I Never Thought I Would Do This Again…

This picture is me an entire lifetime ago, lost in a divine moment I never thought I’d experience again.

A lifetime ago…

Until a weird thing happened.

See, this morning, I finally started listening to this new book I bought called The Promise, by Mandy Morris. It’s a woo woo self help book about manifestation because I’m into all that shit. I got interested back in 2018 and regardless if you understand the science behind it or think it’s bullshit, my personal growth has been undeniable.

In the book, Mandy poses an interesting thought.

Instead of asking what someone does for a living, ask them what makes them come alive. I’ve heard this before but never stopped to think about it. My mind instantly went to singing. I used to sing professionally, but it’s been years. I wasn’t particularly amazing at it, but the feeling I got from it was a high unlike anything else.

I thought about that for awhile. Then just sat there quietly listening for answers from the universe and feeling the breeze on my face.

I wasn’t seeking answers about singing though, that was a fleeting thought.

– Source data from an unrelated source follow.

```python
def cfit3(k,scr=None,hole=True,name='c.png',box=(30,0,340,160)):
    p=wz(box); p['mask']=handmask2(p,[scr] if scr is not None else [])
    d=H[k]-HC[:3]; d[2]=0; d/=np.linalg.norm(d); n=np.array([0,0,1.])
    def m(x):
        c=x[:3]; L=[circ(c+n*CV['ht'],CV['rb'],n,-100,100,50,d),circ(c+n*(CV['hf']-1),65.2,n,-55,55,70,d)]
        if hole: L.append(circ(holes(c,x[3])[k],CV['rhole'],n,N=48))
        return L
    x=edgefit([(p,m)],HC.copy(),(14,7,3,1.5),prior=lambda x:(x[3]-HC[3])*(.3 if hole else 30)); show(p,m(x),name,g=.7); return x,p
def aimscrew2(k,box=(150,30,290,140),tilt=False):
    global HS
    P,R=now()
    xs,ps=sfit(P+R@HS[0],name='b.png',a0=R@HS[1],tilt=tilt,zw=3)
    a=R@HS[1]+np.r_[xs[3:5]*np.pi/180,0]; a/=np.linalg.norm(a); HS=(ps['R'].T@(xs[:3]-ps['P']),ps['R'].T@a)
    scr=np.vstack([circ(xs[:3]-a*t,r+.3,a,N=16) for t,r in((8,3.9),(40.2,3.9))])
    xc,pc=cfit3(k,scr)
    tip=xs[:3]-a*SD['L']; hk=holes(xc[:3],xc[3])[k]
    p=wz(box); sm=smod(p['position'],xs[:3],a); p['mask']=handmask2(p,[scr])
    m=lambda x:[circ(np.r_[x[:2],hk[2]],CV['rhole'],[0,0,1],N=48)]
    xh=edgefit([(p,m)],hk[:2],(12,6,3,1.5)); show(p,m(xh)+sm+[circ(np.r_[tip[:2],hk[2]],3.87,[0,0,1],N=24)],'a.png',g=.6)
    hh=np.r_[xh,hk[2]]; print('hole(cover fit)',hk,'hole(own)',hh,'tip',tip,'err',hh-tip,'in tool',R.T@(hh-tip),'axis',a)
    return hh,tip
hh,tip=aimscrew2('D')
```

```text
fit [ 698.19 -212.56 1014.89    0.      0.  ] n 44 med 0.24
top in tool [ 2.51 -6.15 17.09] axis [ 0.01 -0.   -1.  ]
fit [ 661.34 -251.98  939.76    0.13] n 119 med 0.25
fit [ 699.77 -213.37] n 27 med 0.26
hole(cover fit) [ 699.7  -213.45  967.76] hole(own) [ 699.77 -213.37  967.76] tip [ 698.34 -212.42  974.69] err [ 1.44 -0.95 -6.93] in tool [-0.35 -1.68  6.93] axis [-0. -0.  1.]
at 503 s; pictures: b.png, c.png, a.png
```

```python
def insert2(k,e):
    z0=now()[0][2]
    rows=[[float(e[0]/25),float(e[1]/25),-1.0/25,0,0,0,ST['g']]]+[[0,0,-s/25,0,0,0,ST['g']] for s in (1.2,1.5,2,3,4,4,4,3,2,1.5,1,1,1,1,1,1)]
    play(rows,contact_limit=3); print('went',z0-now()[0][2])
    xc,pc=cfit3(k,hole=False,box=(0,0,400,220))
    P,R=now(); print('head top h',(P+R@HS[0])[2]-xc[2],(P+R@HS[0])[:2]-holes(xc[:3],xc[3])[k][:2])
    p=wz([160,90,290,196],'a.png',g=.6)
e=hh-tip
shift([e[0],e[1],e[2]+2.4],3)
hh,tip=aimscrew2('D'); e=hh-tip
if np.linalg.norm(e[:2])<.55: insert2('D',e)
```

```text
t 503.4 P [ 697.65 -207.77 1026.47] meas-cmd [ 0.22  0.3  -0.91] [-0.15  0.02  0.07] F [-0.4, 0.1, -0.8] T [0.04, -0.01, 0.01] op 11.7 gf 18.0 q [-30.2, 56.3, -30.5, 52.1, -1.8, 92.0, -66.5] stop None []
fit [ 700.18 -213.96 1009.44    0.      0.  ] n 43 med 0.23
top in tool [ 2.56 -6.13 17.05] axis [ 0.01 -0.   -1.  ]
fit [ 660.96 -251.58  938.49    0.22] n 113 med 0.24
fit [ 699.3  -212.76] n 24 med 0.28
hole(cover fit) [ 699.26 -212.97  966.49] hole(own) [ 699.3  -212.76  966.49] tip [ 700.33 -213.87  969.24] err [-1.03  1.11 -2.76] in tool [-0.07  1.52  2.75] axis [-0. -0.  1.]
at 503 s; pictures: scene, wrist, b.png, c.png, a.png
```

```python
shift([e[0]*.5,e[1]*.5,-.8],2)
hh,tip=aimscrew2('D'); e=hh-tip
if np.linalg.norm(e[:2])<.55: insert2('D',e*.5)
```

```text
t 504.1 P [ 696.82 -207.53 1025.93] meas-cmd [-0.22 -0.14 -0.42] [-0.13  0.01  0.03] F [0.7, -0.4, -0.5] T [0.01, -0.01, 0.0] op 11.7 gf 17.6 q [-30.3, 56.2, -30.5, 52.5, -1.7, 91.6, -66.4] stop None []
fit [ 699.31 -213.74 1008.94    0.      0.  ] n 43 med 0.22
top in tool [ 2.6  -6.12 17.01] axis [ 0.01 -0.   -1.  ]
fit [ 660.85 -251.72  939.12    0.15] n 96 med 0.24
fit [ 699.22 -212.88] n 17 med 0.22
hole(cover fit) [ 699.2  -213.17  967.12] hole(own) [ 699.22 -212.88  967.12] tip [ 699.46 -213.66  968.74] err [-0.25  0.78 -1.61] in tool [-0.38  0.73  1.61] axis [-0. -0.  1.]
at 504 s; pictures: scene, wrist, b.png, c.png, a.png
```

What I was asking was whether or not I was on the right track career-wise. I was laid off in December and I’ve been trying to get my own business off the ground ever since. There is still so much to do. But I had felt a little stuck lately. Still, no clarity came so I moved on with my day.

Then, a couple hours later, good friend called to ask if I would sing a duet with him in the studio for a track he’s making for his father’s memorial service in two weeks. It’s this beautifully haunting mashup of House of the Rising Sun and Amazing Grace.

My first thought was I don’t have time. I’ve got to work on my business.

But then I thought, this is the universe giving me an answer. And not only an answer, but a hyper-specific one with an urgent timeline. So, instead of self sabotaging myself with the usual excuses, I said I would do it.

I’m nervous in the pit of my stomach because I am terribly out of practice. But I thought maybe this is the little bit of pain I need right now to level up in life. And just maybe if I do this seemingly unrelated thing that my soul seems to want, my business will provide for me when I need it.